今回紹介した6モデルは、いずれも現行で買えて規格もしっかりした実力派です。最後に選び方の要点を整理します。
・おしゃれさは帽体の大きさと形でほぼ決まる
・規格(JIS・SG・PSC)は必ず排気量区分とセットで確認する
・重量は1,400gを目安に、乗る時間の長さで判断する
・高級スポーツ系はArai VZ-RAM/SHOEI J-FORCE IV
・国産コスパ系はOGK EXCEED-2/AVAND-2
・ビンテージ系はBELL Custom 500/TT&CO. スーパーマグナム
・別売りシールドやインカムの費用も予算に含める
最初の一歩は、まず自分の頭囲をメジャーで測ることです。そのうえで、よく乗るシーンに合わせて価格帯とタイプを絞り込み、可能なら実店舗で試着して頬や額のフィットを確かめましょう。
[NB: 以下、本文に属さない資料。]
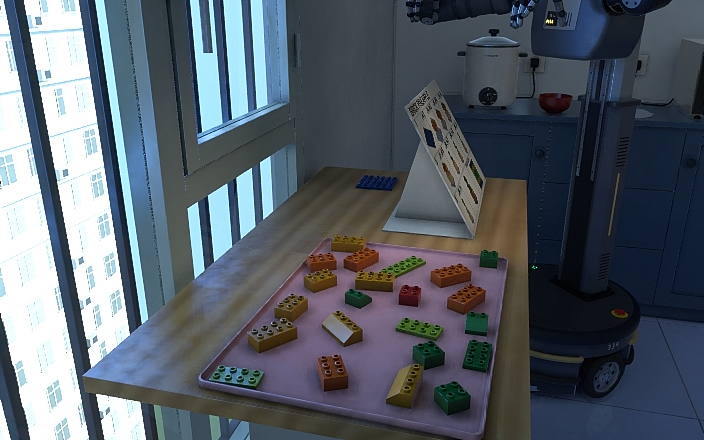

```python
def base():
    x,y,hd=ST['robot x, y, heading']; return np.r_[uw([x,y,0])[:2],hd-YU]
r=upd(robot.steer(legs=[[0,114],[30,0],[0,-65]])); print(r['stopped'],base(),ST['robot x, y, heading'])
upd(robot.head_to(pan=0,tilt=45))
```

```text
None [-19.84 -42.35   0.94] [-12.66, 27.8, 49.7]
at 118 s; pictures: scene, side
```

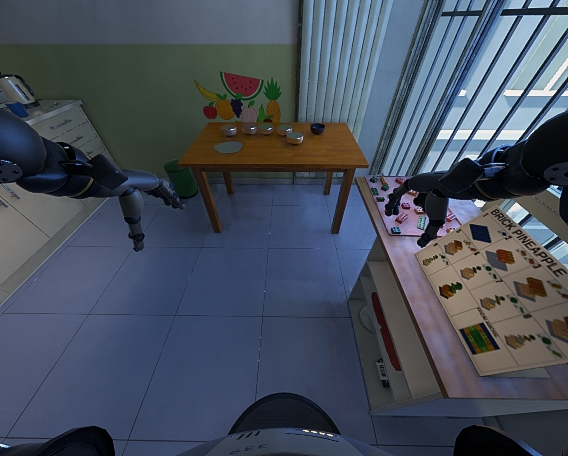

サイズと規格さえ外さなければ、見た目も実用も満足できる1個に必ず出会えます。お気に入りのヘルメットで、週末のツーリングをもっと楽しんでください。なお、価格・仕様は変動するため、最新情報は各メーカーの公式サイト(アライ/SHOEI/OGK KABUTO/BELL(アクティブ)/TT&CO.)でご確認ください。